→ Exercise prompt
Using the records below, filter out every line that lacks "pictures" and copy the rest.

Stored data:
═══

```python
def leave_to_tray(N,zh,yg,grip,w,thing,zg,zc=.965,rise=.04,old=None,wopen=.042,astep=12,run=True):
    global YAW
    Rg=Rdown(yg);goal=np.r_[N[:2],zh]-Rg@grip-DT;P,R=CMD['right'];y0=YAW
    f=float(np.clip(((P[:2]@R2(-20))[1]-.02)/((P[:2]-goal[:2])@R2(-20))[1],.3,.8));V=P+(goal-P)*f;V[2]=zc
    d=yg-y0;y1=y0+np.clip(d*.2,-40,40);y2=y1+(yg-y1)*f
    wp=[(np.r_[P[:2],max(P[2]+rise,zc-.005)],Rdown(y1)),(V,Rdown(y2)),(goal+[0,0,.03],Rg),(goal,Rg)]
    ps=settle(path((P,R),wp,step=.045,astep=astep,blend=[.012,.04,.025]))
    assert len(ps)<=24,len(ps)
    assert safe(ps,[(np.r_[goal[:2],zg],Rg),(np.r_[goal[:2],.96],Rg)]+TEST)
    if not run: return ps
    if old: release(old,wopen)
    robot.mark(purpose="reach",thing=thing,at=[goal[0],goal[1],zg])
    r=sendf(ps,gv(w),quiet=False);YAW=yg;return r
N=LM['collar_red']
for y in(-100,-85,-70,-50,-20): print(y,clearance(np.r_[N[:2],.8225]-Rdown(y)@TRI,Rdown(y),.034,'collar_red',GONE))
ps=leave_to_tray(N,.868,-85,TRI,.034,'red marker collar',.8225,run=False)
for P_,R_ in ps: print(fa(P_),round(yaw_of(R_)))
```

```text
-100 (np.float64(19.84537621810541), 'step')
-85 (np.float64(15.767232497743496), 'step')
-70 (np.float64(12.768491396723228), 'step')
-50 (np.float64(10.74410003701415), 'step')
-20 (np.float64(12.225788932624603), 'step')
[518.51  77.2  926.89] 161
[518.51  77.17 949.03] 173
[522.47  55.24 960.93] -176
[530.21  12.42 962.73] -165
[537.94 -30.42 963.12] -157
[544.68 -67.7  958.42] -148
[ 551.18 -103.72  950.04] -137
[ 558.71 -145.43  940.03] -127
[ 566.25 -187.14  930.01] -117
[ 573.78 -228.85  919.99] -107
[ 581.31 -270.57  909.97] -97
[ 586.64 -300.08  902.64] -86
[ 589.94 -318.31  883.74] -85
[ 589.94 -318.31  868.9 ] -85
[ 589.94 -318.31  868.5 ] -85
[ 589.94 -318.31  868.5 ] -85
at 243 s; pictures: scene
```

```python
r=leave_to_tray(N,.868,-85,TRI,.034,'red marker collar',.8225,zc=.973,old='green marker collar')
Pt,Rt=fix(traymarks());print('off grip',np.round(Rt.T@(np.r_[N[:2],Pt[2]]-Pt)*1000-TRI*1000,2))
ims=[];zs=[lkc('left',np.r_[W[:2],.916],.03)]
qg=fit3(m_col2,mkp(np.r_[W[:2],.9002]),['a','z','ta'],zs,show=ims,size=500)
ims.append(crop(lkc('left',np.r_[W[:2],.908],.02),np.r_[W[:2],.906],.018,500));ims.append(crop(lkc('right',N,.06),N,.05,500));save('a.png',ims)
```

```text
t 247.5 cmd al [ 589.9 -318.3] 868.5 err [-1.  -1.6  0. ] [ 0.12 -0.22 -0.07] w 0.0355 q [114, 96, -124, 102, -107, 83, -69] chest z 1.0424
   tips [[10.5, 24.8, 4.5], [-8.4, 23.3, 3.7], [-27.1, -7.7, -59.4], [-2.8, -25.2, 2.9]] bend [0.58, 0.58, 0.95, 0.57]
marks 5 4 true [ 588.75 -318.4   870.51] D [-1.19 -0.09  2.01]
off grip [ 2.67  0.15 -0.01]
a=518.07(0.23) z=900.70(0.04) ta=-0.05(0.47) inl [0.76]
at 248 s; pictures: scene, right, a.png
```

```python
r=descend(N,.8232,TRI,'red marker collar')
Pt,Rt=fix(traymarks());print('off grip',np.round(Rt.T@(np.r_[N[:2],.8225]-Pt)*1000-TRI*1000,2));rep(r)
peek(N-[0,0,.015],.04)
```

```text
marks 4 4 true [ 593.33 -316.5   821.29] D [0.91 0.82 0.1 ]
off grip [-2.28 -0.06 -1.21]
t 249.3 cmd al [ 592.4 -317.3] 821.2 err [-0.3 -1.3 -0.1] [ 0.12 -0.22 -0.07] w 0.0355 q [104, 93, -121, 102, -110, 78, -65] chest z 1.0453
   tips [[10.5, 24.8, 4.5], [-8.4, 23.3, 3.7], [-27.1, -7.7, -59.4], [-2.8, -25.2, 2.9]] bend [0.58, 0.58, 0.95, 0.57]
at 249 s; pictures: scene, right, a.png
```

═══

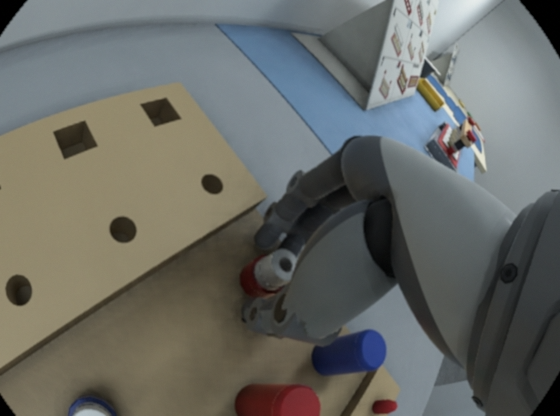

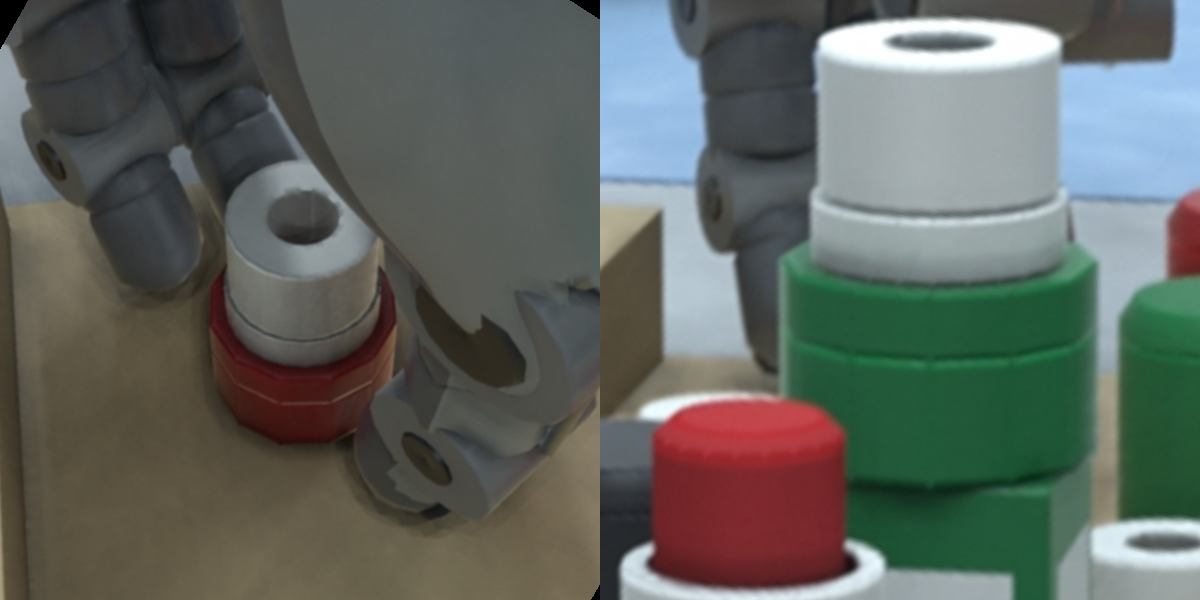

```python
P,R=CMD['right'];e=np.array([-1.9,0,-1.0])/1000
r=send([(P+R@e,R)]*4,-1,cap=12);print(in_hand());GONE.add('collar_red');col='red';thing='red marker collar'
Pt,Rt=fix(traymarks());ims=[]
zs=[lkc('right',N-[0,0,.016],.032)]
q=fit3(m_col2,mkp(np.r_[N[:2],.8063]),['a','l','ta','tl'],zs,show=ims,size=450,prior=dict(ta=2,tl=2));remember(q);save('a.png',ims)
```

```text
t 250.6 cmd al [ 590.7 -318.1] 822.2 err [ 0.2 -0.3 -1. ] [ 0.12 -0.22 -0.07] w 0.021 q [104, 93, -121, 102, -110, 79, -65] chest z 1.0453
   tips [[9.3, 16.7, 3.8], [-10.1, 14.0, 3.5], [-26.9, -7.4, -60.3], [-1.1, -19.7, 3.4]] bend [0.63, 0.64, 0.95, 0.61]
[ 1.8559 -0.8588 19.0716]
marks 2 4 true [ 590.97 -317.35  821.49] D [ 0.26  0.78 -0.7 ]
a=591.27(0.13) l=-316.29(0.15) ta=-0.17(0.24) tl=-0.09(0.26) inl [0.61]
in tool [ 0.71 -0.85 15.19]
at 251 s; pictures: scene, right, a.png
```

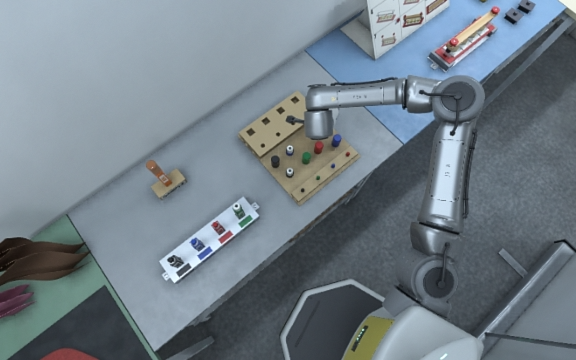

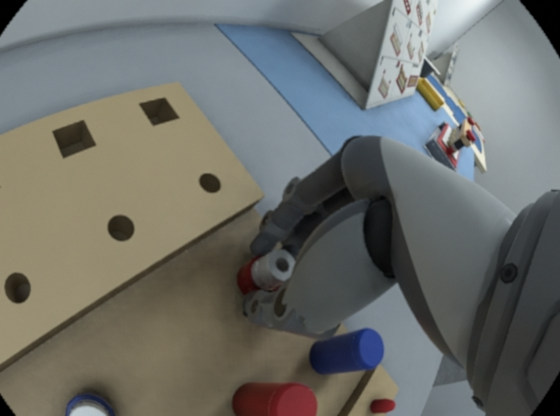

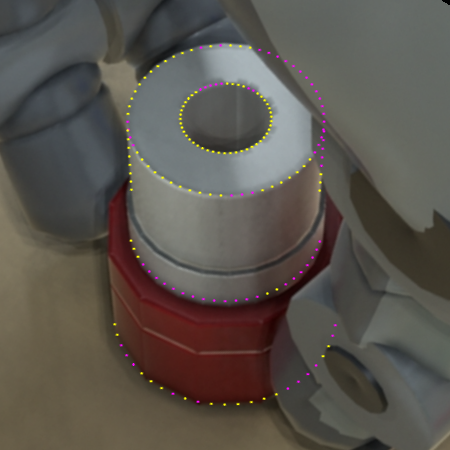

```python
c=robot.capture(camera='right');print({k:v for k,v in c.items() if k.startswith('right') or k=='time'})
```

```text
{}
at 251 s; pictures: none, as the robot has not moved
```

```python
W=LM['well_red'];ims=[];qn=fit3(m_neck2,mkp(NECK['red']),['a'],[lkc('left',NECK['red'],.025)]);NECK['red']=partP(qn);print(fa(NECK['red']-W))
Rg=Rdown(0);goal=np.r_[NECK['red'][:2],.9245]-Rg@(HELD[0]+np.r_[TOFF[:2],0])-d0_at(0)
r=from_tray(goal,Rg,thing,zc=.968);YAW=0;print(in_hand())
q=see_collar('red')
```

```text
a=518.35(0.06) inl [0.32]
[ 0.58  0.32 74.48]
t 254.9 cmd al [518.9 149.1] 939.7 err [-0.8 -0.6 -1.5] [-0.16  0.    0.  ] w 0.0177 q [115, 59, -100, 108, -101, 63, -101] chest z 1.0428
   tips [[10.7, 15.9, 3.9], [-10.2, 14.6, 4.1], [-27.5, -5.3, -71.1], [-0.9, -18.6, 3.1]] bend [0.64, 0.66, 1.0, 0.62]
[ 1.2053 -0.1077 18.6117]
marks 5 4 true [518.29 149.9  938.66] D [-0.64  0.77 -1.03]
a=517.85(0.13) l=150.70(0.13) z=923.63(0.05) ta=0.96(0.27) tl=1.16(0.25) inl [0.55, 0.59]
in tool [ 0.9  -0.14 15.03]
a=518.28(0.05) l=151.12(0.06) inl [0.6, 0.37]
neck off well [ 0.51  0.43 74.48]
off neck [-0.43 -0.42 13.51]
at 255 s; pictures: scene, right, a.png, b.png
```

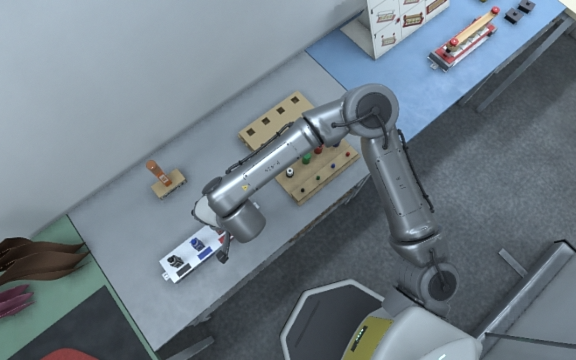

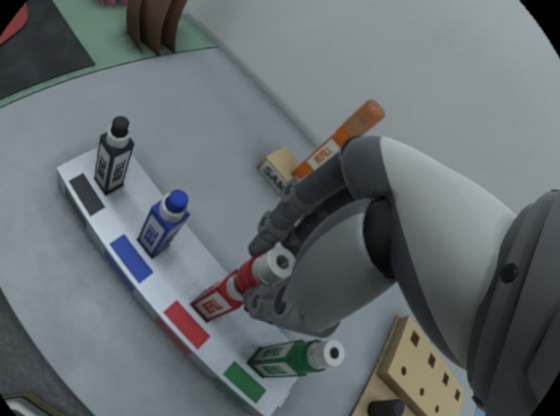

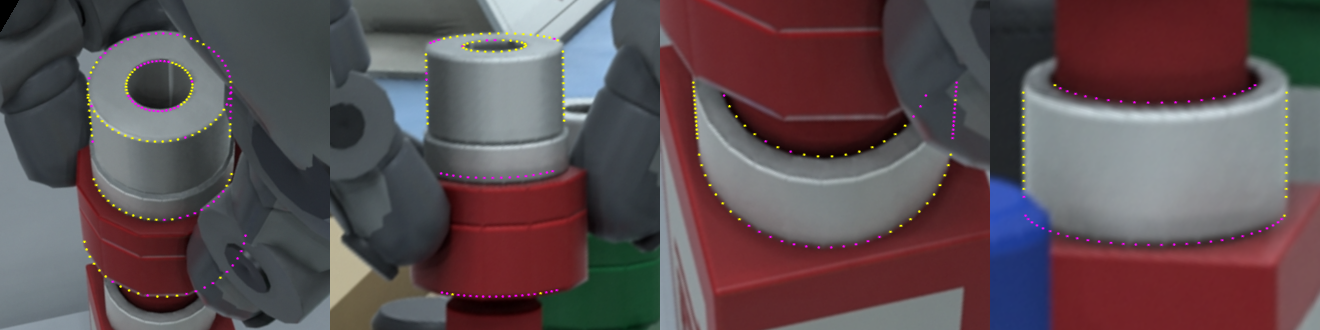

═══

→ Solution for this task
at 243 s; pictures: scene
at 248 s; pictures: scene, right, a.png
at 249 s; pictures: scene, right, a.png
at 251 s; pictures: scene, right, a.png
at 251 s; pictures: none, as the robot has not moved
at 255 s; pictures: scene, right, a.png, b.png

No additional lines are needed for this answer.